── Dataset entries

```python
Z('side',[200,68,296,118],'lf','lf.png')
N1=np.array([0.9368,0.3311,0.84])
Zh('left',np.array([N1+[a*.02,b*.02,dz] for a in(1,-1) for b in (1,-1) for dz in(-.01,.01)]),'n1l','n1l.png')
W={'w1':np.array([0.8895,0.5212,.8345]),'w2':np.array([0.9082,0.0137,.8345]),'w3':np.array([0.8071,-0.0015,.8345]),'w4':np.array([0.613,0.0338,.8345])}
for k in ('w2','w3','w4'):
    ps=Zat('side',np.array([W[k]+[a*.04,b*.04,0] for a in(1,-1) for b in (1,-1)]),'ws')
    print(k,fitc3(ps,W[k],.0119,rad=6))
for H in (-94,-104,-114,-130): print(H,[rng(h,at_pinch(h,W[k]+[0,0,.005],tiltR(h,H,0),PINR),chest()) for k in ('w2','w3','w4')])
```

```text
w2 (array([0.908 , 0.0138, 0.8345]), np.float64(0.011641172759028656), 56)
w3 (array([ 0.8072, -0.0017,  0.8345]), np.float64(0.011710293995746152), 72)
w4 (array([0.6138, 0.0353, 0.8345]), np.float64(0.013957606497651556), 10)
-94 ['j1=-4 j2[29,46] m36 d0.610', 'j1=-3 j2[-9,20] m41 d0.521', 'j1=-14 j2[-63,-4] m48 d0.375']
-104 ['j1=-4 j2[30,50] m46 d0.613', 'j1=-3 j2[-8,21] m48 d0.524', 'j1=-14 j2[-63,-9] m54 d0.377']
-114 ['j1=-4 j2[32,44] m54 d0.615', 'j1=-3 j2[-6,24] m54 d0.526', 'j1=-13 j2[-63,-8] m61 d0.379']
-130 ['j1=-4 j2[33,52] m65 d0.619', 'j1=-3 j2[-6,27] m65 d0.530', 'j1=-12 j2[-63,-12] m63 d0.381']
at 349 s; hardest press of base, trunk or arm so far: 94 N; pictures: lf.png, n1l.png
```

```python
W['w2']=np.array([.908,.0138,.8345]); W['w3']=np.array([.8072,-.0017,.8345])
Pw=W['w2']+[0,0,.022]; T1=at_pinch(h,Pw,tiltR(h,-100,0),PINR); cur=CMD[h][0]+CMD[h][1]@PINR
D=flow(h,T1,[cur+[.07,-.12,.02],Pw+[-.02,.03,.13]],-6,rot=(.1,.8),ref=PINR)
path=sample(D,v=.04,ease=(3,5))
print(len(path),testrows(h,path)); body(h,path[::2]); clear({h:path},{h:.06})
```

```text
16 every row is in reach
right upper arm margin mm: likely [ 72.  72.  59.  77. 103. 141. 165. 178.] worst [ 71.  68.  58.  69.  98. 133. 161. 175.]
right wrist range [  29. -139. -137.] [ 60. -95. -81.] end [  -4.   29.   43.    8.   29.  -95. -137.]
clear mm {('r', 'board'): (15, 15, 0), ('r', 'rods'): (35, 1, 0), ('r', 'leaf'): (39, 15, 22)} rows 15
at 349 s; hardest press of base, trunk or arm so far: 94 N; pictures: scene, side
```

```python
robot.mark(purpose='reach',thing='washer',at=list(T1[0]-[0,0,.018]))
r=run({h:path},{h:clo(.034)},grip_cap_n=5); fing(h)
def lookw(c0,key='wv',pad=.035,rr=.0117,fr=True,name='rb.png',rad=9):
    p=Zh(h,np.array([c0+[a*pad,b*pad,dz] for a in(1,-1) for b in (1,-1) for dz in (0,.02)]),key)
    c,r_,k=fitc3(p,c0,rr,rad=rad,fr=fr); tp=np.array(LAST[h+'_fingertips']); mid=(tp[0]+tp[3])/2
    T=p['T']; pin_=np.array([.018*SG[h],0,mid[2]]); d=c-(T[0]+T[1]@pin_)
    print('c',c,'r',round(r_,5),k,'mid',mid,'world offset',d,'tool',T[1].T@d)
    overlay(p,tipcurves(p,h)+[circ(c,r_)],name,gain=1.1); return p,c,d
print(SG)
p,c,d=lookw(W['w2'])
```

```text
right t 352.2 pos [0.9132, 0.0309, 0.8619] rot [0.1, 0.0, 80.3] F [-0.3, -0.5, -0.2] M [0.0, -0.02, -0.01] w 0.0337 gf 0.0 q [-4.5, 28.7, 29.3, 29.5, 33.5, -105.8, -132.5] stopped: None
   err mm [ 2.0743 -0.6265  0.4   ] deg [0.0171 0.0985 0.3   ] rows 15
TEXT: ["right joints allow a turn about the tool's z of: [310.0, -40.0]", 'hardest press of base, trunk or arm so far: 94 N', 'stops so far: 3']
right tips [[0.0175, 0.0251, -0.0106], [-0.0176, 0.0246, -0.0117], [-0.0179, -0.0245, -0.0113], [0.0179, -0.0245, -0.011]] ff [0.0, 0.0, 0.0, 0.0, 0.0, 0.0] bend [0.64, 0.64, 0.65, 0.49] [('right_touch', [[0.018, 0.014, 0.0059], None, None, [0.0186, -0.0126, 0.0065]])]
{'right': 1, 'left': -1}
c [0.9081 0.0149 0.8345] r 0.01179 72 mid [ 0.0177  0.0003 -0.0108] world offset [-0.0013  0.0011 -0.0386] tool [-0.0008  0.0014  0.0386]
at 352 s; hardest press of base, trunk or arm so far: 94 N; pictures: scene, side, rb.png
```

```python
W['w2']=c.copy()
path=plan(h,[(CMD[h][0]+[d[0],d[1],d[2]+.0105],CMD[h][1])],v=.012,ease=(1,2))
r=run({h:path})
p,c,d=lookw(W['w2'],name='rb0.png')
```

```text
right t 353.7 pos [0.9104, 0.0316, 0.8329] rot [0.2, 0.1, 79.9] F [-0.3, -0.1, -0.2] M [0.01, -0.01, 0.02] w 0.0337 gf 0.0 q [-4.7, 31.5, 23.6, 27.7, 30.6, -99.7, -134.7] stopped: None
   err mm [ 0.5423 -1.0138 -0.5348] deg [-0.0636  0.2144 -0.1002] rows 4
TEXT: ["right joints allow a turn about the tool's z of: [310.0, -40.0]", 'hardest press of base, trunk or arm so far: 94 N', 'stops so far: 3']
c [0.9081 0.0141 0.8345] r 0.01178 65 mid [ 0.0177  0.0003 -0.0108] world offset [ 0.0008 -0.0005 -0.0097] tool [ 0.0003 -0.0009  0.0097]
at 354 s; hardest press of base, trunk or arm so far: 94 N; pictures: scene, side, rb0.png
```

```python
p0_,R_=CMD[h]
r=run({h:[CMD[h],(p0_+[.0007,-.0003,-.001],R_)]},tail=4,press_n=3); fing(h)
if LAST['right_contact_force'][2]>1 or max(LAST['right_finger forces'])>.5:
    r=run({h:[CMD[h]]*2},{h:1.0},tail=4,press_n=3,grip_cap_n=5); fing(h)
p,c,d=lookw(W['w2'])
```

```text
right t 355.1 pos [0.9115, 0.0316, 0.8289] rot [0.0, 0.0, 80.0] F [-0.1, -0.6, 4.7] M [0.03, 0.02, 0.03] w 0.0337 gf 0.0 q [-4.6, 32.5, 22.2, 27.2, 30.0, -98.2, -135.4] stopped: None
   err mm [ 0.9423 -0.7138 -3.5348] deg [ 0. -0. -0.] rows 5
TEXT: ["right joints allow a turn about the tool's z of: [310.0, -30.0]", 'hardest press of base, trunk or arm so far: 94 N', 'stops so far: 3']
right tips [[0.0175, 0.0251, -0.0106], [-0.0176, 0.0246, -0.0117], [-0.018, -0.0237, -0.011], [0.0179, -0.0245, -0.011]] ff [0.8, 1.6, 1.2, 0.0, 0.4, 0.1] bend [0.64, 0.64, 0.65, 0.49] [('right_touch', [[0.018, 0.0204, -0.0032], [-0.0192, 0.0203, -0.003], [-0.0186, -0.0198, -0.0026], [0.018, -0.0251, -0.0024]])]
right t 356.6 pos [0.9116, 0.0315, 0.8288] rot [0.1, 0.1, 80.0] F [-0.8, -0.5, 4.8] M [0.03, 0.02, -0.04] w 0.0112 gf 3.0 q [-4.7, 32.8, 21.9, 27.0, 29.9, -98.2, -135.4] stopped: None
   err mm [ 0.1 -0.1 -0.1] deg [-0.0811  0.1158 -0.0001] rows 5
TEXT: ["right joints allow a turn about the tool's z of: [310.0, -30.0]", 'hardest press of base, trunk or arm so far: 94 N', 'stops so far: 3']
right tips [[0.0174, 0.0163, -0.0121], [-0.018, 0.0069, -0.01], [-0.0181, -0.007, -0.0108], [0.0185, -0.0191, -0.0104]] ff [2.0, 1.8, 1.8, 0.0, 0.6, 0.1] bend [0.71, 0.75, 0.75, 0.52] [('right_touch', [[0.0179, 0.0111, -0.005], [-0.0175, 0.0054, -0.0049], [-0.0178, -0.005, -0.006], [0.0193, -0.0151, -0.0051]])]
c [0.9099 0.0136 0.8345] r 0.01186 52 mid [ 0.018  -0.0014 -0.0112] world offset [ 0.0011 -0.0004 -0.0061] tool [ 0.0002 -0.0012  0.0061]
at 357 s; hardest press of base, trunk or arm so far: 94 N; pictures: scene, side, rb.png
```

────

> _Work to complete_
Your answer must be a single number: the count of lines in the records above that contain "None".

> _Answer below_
5